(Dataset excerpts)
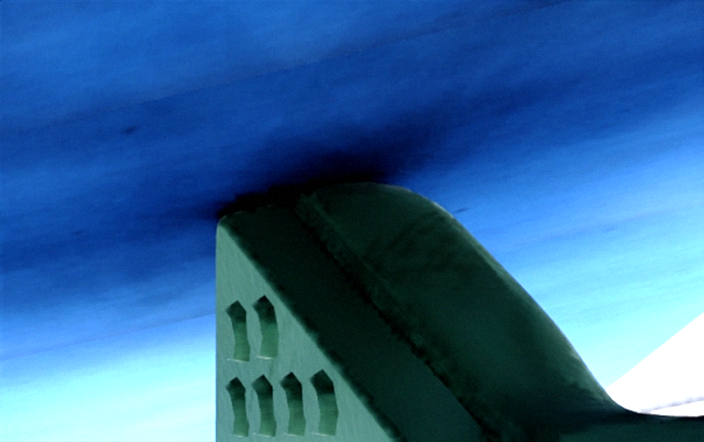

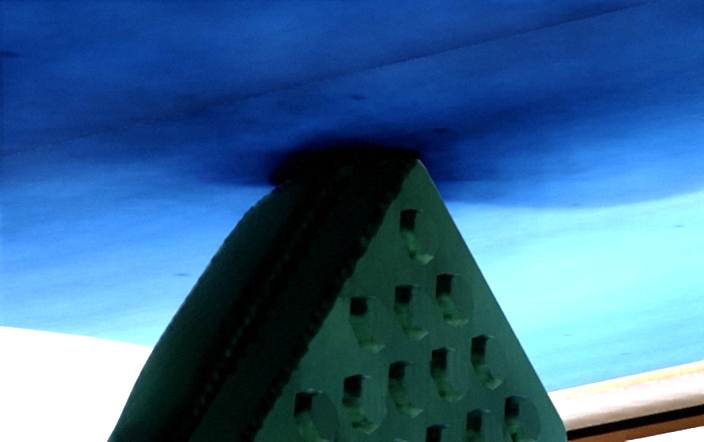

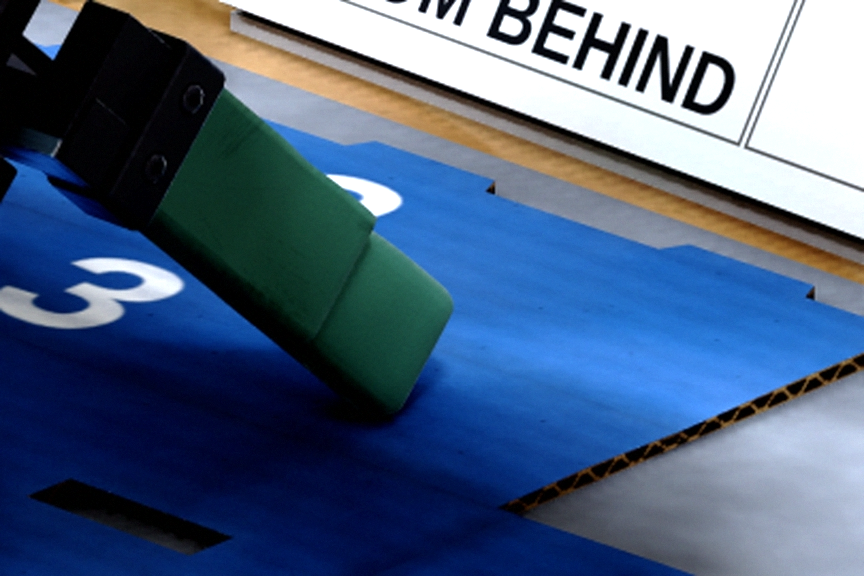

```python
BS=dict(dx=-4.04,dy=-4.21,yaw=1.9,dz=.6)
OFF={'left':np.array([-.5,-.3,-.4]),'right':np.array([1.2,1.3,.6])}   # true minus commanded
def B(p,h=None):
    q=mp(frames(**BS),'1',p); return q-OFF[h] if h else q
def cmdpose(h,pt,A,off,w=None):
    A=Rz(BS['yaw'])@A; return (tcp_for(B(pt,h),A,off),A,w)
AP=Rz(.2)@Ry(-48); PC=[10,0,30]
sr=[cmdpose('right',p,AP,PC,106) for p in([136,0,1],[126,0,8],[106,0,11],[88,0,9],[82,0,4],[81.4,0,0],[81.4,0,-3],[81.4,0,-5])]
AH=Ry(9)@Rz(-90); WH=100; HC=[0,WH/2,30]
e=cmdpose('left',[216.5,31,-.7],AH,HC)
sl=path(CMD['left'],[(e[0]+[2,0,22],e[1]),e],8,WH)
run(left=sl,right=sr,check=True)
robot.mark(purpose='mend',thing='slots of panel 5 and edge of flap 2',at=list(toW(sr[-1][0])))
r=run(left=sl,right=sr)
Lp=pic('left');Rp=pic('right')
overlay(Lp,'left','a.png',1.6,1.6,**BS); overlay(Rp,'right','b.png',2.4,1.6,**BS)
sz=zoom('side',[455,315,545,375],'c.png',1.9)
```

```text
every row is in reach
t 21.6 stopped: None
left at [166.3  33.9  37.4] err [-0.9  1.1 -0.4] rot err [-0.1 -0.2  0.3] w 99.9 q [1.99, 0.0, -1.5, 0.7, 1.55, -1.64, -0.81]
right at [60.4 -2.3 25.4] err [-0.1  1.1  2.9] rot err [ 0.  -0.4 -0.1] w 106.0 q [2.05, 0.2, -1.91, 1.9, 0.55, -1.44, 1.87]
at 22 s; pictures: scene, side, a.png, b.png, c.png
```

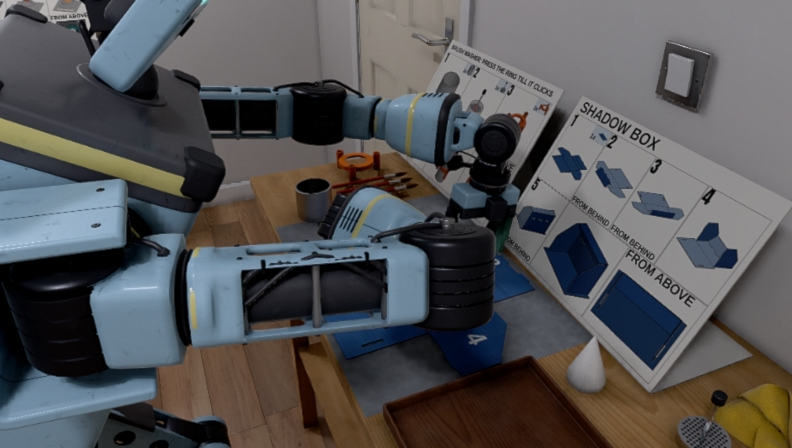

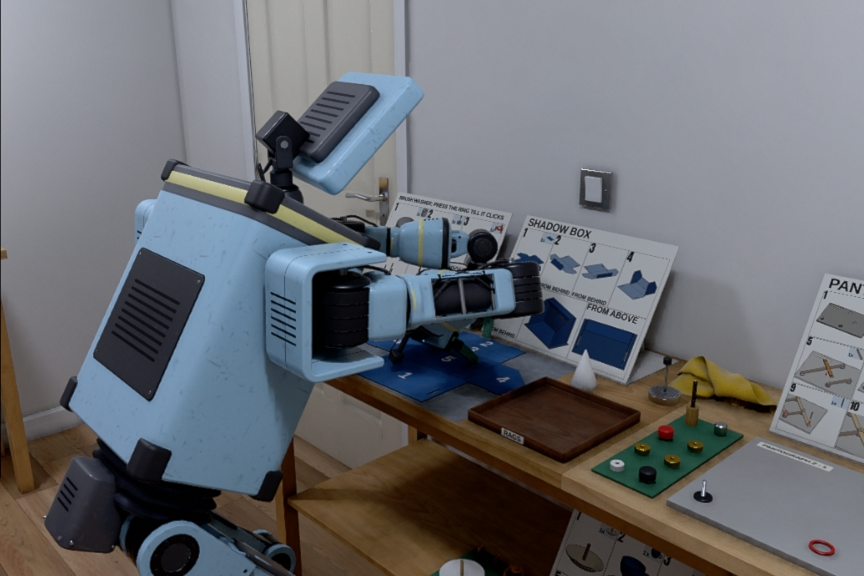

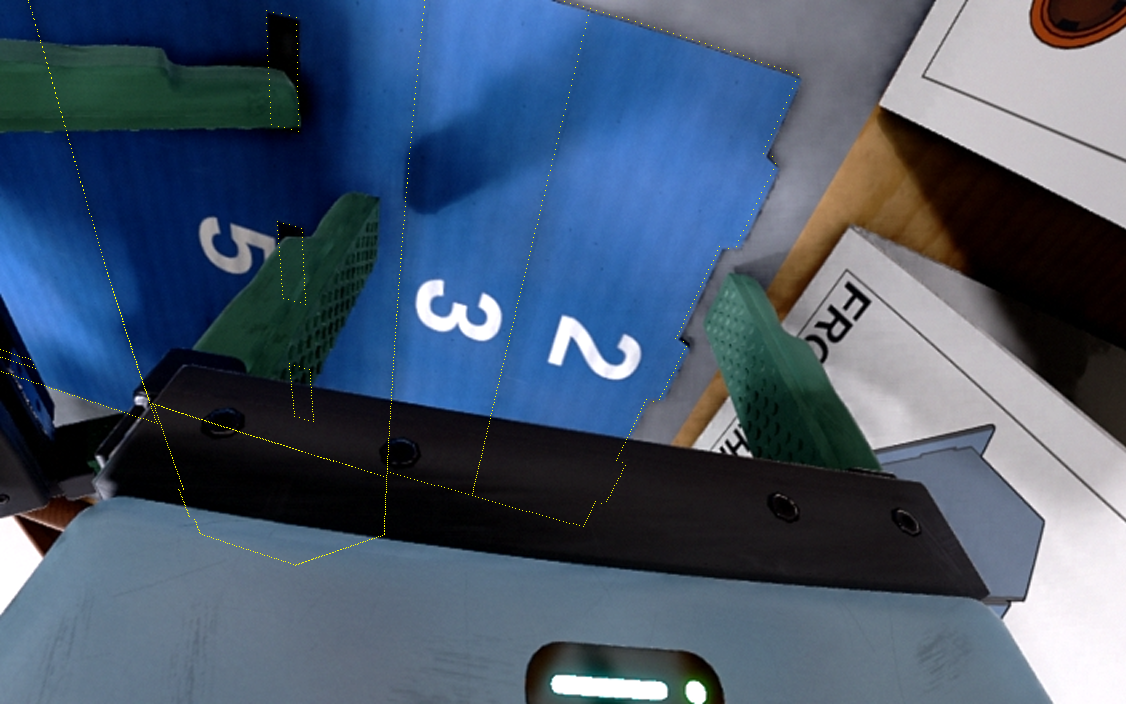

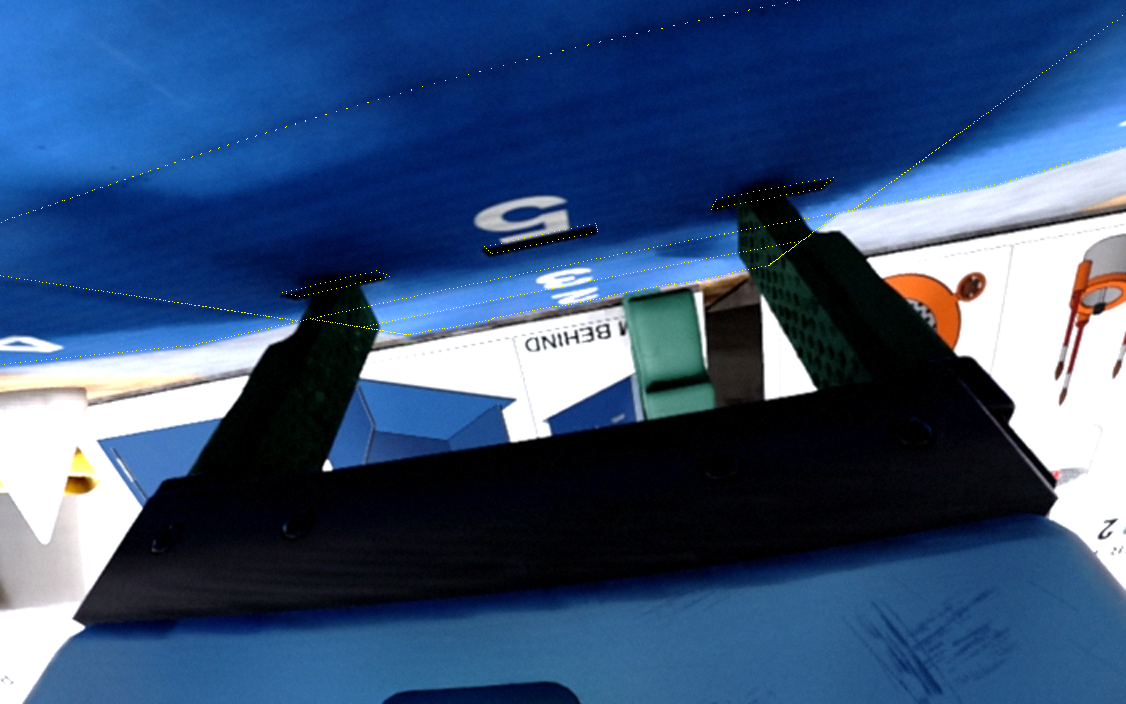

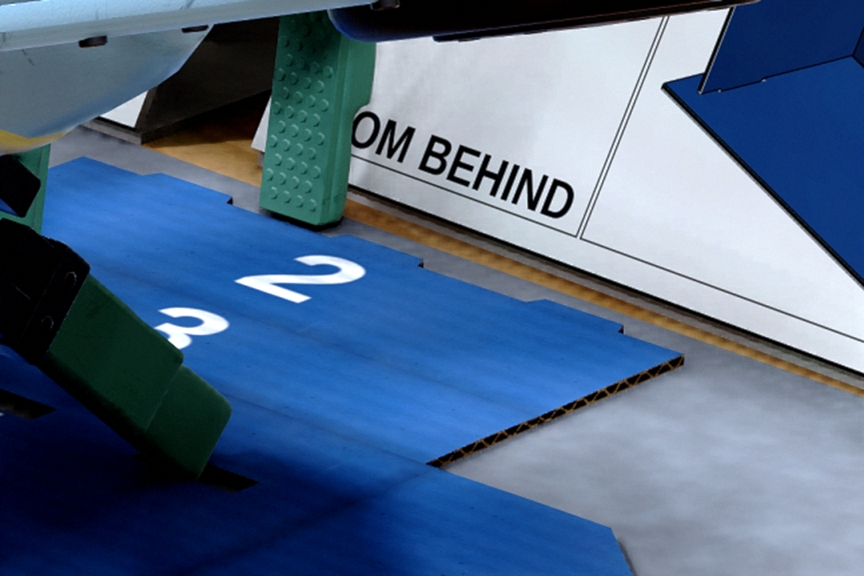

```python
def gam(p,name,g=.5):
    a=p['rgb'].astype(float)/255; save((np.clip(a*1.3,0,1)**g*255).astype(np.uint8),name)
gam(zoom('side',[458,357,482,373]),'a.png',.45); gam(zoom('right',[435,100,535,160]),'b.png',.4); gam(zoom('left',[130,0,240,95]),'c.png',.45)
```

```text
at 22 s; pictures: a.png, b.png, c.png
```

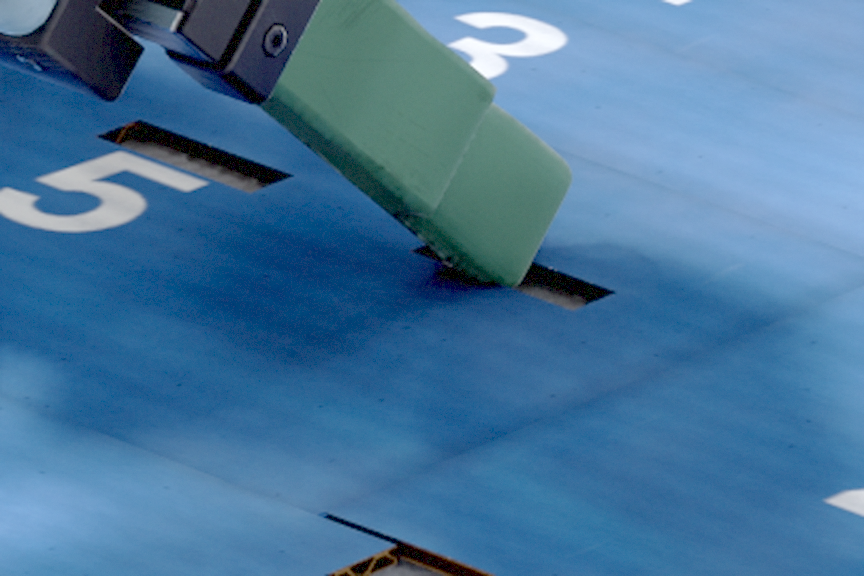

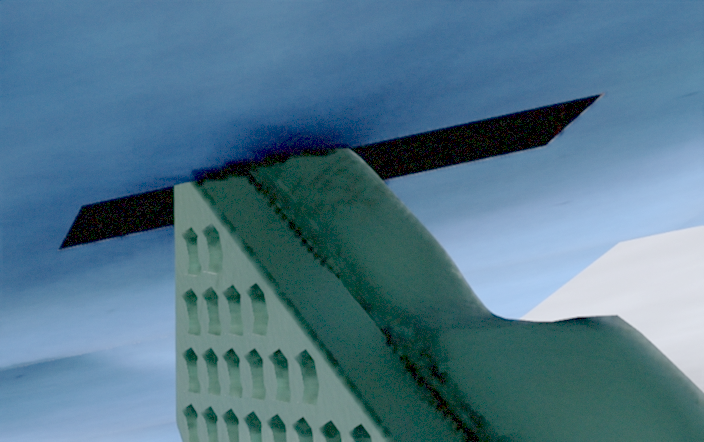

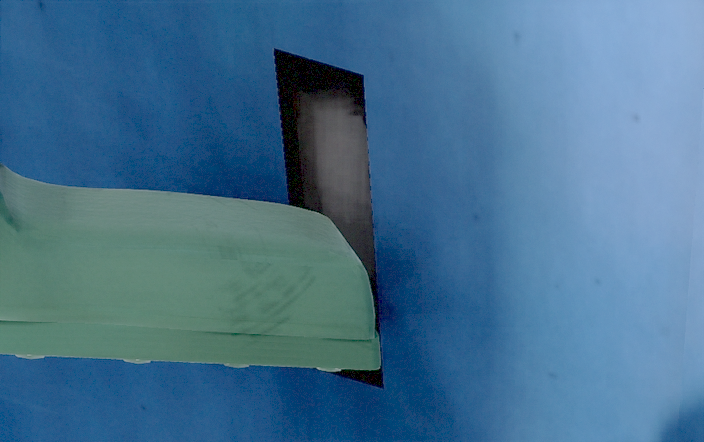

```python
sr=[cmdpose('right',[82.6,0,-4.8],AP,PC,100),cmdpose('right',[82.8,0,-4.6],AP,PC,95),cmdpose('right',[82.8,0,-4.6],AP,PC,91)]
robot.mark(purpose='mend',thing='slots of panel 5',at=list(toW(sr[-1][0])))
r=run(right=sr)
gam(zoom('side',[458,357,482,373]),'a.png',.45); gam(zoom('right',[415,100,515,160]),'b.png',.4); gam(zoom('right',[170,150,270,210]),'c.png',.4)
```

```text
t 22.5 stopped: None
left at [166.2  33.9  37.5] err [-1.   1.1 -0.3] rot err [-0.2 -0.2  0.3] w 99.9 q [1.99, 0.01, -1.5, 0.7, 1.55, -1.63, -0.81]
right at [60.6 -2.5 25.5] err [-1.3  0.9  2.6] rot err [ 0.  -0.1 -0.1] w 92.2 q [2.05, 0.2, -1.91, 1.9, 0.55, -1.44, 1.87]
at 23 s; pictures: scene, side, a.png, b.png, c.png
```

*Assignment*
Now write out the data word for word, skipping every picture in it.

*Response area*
```python
BS=dict(dx=-4.04,dy=-4.21,yaw=1.9,dz=.6)
OFF={'left':np.array([-.5,-.3,-.4]),'right':np.array([1.2,1.3,.6])}   # true minus commanded
def B(p,h=None):
    q=mp(frames(**BS),'1',p); return q-OFF[h] if h else q
def cmdpose(h,pt,A,off,w=None):
    A=Rz(BS['yaw'])@A; return (tcp_for(B(pt,h),A,off),A,w)
AP=Rz(.2)@Ry(-48); PC=[10,0,30]
sr=[cmdpose('right',p,AP,PC,106) for p in([136,0,1],[126,0,8],[106,0,11],[88,0,9],[82,0,4],[81.4,0,0],[81.4,0,-3],[81.4,0,-5])]
AH=Ry(9)@Rz(-90); WH=100; HC=[0,WH/2,30]
e=cmdpose('left',[216.5,31,-.7],AH,HC)
sl=path(CMD['left'],[(e[0]+[2,0,22],e[1]),e],8,WH)
run(left=sl,right=sr,check=True)
robot.mark(purpose='mend',thing='slots of panel 5 and edge of flap 2',at=list(toW(sr[-1][0])))
r=run(left=sl,right=sr)
Lp=pic('left');Rp=pic('right')
overlay(Lp,'left','a.png',1.6,1.6,**BS); overlay(Rp,'right','b.png',2.4,1.6,**BS)
sz=zoom('side',[455,315,545,375],'c.png',1.9)
```

```text
every row is in reach
t 21.6 stopped: None
left at [166.3  33.9  37.4] err [-0.9  1.1 -0.4] rot err [-0.1 -0.2  0.3] w 99.9 q [1.99, 0.0, -1.5, 0.7, 1.55, -1.64, -0.81]
right at [60.4 -2.3 25.4] err [-0.1  1.1  2.9] rot err [ 0.  -0.4 -0.1] w 106.0 q [2.05, 0.2, -1.91, 1.9, 0.55, -1.44, 1.87]
at 22 s; pictures: scene, side, a.png, b.png, c.png
```






```python
def gam(p,name,g=.5):
    a=p['rgb'].astype(float)/255; save((np.clip(a*1.3,0,1)**g*255).astype(np.uint8),name)
gam(zoom('side',[458,357,482,373]),'a.png',.45); gam(zoom('right',[435,100,535,160]),'b.png',.4); gam(zoom('left',[130,0,240,95]),'c.png',.45)
```

```text
at 22 s; pictures: a.png, b.png, c.png
```




```python
sr=[cmdpose('right',[82.6,0,-4.8],AP,PC,100),cmdpose('right',[82.8,0,-4.6],AP,PC,95),cmdpose('right',[82.8,0,-4.6],AP,PC,91)]
robot.mark(purpose='mend',thing='slots of panel 5',at=list(toW(sr[-1][0])))
r=run(right=sr)
gam(zoom('side',[458,357,482,373]),'a.png',.45); gam(zoom('right',[415,100,515,160]),'b.png',.4); gam(zoom('right',[170,150,270,210]),'c.png',.4)
```

```text
t 22.5 stopped: None
left at [166.2  33.9  37.5] err [-1.   1.1 -0.3] rot err [-0.2 -0.2  0.3] w 99.9 q [1.99, 0.01, -1.5, 0.7, 1.55, -1.63, -0.81]
right at [60.6 -2.5 25.5] err [-1.3  0.9  2.6] rot err [ 0.  -0.1 -0.1] w 92.2 q [2.05, 0.2, -1.91, 1.9, 0.55, -1.44, 1.87]
at 23 s; pictures: scene, side, a.png, b.png, c.png
```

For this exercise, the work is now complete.